One of the big attractions to running your business as a limited company has always been the idea that if things go wrong you can just shut down that company and start up again as a new company.  Is this still true?

Well, there are now one or two problems:

  • you may have given a personal guarantee as a director (or even as a shareholder) and closing your limited company down will not release you from this
  • if this results in you becoming personally bankrupt, then you are disqualified from being a director until you are discharged from bankruptcy
  • depending on the circumstances, if your company ceases to exist but still owes liabilities to its creditors, you may be disqualified from being a director for a period of up to 15 years.
  • this could also happen if you are in breach of company accounting and reporting rules, or if you are found to have been ‘unlawfully’ (that is when the company is unable to pay its debts as they fall due)
  • you may find that the new company’s reputation, credit rating and ability to trade is damaged by the demise of the previous company

Let’s say that none of these apply and you have a sound commercial or personal reason for wishing to wind up the company, but still want to keep on in a similar business.

Sounds OK, doesn’t it?  And better still, when you dispose of your shares in a trading company you can claim Entrepreneurs’ Relief and reduce your Capital Gains Tax to 10% (so long as you meet the criteria for the relief).
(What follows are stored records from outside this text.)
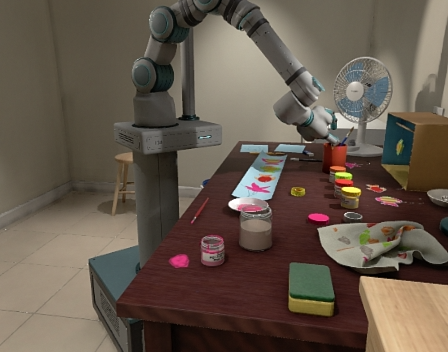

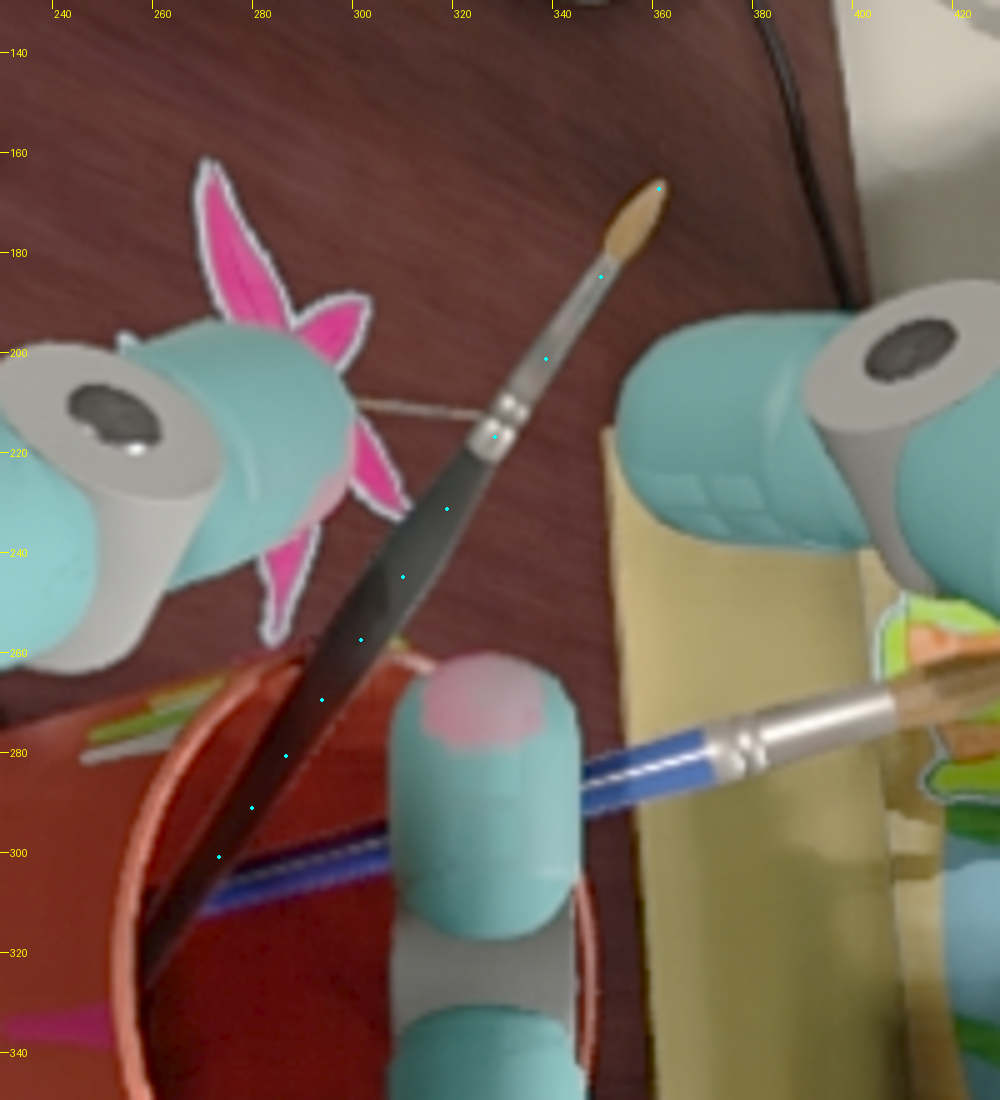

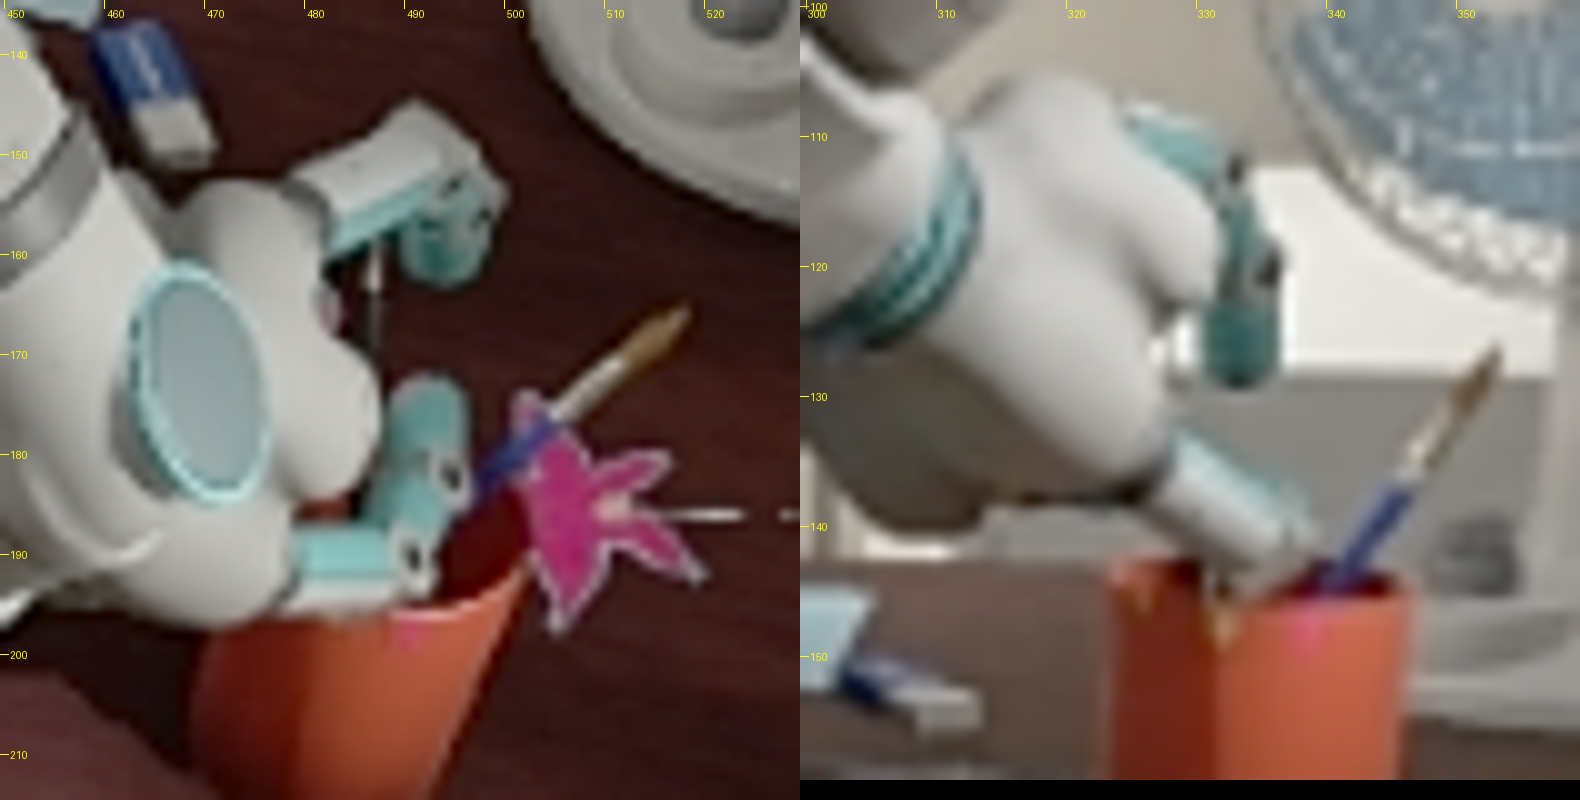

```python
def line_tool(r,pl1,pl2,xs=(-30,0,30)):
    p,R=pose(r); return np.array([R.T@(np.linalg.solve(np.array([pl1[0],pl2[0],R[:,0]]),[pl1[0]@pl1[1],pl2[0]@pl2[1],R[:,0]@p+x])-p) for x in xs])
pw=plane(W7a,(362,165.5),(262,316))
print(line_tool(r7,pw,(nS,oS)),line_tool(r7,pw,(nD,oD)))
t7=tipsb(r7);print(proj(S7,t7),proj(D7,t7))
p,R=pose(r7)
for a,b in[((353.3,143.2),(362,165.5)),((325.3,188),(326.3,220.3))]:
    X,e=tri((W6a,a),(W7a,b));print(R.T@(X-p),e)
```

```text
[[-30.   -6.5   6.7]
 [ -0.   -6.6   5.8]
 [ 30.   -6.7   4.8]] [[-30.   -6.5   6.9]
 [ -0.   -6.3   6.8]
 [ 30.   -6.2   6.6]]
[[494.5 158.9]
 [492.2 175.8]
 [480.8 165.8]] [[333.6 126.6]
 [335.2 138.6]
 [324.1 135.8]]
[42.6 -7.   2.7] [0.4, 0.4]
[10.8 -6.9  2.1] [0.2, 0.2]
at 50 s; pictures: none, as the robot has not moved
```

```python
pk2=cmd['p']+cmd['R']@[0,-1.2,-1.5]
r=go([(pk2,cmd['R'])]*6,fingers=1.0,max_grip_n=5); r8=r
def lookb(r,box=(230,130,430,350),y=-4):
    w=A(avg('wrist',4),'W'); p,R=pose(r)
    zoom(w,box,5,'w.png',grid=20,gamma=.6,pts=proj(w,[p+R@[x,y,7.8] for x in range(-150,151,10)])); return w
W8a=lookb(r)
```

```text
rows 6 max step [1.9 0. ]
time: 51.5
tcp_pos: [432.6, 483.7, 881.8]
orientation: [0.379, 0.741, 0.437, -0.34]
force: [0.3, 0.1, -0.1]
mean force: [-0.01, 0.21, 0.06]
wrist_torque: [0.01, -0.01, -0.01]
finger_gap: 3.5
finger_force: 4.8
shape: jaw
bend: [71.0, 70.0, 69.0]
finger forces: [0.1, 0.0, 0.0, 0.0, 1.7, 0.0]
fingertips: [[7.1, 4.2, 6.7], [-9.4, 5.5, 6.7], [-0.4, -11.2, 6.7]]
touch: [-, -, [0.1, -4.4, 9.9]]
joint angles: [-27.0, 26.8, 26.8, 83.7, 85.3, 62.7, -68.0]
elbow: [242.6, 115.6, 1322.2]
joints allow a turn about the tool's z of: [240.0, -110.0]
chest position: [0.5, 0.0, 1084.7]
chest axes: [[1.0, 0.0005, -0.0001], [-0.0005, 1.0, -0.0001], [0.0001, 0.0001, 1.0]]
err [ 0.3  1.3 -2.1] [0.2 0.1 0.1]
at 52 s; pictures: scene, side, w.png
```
This is still the case if you decide to close the company via the shareholders carrying out a members voluntary winding up and distributing the assets.

However, beware of starting what is known as a Phoenix company, so-called because the legendary phoenix bird rises from the ashes of its death in flames.

If one or more of the shareholders of the wound-up company form a new company to carry on all or part of the same trade, then the risk is that HMRC will regard the winding up as being for the purpose of gaining a tax advantage – namely converting what would have been income into capital. This will allow them to treat any distribution as income and tax it as such and of course Entrepreneurs’ Relief would not apply.

Also, if you carry our a members voluntary liquidation, then you cannot set-up another business in a similar trade or activity.